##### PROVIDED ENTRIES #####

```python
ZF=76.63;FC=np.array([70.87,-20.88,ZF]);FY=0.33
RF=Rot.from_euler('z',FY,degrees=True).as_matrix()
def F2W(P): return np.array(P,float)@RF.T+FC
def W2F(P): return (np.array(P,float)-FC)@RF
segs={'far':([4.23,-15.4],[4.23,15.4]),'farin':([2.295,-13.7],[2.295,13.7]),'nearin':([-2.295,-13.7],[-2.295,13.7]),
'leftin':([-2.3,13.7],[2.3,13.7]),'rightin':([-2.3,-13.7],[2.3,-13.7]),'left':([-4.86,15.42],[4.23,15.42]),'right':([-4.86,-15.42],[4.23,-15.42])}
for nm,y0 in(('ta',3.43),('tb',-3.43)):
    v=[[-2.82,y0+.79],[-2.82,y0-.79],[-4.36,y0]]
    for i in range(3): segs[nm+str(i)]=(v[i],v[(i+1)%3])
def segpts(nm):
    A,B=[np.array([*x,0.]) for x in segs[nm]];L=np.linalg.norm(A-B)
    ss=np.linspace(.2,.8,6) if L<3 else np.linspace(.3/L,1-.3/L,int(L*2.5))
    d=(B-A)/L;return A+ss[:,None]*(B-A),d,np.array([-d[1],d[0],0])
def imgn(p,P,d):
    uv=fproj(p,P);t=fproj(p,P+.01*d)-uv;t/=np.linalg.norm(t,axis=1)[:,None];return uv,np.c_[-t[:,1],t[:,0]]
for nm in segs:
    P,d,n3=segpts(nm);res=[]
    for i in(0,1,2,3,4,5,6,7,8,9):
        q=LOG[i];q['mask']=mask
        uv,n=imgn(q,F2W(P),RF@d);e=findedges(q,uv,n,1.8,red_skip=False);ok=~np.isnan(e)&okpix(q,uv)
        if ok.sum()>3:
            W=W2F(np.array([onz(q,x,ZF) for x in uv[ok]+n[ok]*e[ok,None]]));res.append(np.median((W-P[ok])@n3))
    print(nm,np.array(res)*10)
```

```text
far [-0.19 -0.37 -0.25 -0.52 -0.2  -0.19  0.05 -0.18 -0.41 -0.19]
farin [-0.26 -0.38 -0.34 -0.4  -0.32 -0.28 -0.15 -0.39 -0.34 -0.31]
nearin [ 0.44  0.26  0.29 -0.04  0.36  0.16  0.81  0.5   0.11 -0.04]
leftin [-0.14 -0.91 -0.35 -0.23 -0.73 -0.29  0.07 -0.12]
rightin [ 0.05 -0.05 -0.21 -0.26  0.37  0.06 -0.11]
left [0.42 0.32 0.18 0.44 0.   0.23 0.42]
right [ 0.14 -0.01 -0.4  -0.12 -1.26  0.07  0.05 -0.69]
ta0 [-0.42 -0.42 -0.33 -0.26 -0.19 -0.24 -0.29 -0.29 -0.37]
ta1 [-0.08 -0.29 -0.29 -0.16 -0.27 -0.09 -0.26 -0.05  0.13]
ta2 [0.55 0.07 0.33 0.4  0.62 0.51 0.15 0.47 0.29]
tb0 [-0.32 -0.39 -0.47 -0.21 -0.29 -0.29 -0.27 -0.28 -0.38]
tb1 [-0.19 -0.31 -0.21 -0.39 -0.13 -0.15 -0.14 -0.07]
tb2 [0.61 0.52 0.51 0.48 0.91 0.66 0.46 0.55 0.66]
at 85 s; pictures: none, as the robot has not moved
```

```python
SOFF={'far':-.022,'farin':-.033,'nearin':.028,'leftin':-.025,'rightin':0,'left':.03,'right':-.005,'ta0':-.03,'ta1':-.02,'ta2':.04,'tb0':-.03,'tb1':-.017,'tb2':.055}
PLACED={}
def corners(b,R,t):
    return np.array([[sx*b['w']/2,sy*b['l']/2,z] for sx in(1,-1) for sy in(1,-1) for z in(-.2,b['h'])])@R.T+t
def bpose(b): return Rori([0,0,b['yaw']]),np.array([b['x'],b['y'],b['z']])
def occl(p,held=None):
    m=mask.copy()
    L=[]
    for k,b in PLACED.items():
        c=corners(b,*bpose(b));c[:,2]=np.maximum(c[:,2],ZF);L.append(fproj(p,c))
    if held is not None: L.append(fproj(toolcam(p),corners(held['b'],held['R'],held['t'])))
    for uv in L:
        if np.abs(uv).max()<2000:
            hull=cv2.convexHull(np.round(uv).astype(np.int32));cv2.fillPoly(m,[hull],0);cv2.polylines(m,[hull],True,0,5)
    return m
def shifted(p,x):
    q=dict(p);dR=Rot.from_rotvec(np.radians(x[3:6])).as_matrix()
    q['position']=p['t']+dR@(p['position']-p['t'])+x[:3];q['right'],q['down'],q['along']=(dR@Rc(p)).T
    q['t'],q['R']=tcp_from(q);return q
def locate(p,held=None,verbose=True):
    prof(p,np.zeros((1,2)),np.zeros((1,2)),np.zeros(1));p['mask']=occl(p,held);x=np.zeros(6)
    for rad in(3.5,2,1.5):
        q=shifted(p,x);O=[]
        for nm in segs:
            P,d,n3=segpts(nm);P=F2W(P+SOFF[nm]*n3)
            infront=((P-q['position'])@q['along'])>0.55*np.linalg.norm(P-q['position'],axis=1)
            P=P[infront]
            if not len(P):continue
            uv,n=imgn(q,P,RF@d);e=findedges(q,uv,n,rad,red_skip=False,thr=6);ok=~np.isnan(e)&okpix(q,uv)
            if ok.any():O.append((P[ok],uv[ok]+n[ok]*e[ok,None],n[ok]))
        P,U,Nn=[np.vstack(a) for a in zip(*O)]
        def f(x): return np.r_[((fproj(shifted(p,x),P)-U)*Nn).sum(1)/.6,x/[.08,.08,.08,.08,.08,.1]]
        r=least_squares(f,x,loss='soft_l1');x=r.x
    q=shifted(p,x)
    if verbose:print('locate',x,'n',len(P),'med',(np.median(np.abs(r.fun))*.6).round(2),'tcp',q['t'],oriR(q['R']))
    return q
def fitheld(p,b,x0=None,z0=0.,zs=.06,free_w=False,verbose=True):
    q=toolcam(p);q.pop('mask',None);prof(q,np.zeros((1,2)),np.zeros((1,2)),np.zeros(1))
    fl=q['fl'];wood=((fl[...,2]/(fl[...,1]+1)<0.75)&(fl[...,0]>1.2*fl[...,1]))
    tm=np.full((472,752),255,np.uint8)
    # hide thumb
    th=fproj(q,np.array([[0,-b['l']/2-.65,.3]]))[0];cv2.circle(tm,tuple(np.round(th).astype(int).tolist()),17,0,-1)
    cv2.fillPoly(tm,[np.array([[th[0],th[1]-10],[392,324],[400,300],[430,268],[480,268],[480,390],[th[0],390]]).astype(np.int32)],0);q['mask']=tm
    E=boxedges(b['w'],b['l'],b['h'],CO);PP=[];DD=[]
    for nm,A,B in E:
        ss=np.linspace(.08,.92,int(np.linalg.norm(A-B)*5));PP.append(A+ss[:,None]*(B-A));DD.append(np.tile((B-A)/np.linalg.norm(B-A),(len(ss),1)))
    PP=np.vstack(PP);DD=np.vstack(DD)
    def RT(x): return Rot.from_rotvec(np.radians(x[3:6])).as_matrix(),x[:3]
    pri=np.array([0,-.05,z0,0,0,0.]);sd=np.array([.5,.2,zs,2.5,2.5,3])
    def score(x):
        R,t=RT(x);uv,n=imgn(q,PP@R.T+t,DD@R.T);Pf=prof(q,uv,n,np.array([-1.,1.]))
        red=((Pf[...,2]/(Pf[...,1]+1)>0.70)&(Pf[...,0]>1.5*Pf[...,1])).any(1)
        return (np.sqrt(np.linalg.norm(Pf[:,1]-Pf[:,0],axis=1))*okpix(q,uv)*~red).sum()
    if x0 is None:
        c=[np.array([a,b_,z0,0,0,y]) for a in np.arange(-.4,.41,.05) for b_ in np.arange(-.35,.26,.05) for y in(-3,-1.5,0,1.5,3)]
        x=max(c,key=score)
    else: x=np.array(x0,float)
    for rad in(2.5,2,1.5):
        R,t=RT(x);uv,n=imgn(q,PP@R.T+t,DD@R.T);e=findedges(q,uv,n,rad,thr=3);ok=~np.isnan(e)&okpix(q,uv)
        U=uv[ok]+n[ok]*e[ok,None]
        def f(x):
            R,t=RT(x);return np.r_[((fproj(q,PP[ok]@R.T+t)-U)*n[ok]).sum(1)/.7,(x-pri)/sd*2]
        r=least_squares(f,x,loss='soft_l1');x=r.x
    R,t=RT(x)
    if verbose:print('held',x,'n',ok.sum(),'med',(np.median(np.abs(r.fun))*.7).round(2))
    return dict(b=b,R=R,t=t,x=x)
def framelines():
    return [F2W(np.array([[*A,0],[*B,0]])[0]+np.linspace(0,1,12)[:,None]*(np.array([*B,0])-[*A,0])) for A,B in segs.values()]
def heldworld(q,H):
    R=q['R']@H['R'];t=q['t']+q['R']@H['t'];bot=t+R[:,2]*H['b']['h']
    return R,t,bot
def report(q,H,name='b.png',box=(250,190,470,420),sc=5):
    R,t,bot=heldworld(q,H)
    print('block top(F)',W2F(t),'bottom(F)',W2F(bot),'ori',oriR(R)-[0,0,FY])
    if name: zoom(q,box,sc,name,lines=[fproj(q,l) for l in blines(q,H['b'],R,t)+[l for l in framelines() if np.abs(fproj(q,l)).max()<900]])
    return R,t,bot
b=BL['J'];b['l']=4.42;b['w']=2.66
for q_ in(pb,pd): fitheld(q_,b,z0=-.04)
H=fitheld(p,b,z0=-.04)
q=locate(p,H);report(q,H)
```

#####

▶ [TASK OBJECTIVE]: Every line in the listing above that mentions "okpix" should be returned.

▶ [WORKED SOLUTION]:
        uv,n=imgn(q,F2W(P),RF@d);e=findedges(q,uv,n,1.8,red_skip=False);ok=~np.isnan(e)&okpix(q,uv)
            uv,n=imgn(q,P,RF@d);e=findedges(q,uv,n,rad,red_skip=False,thr=6);ok=~np.isnan(e)&okpix(q,uv)
        return (np.sqrt(np.linalg.norm(Pf[:,1]-Pf[:,0],axis=1))*okpix(q,uv)*~red).sum()
        R,t=RT(x);uv,n=imgn(q,PP@R.T+t,DD@R.T);e=findedges(q,uv,n,rad,thr=3);ok=~np.isnan(e)&okpix(q,uv)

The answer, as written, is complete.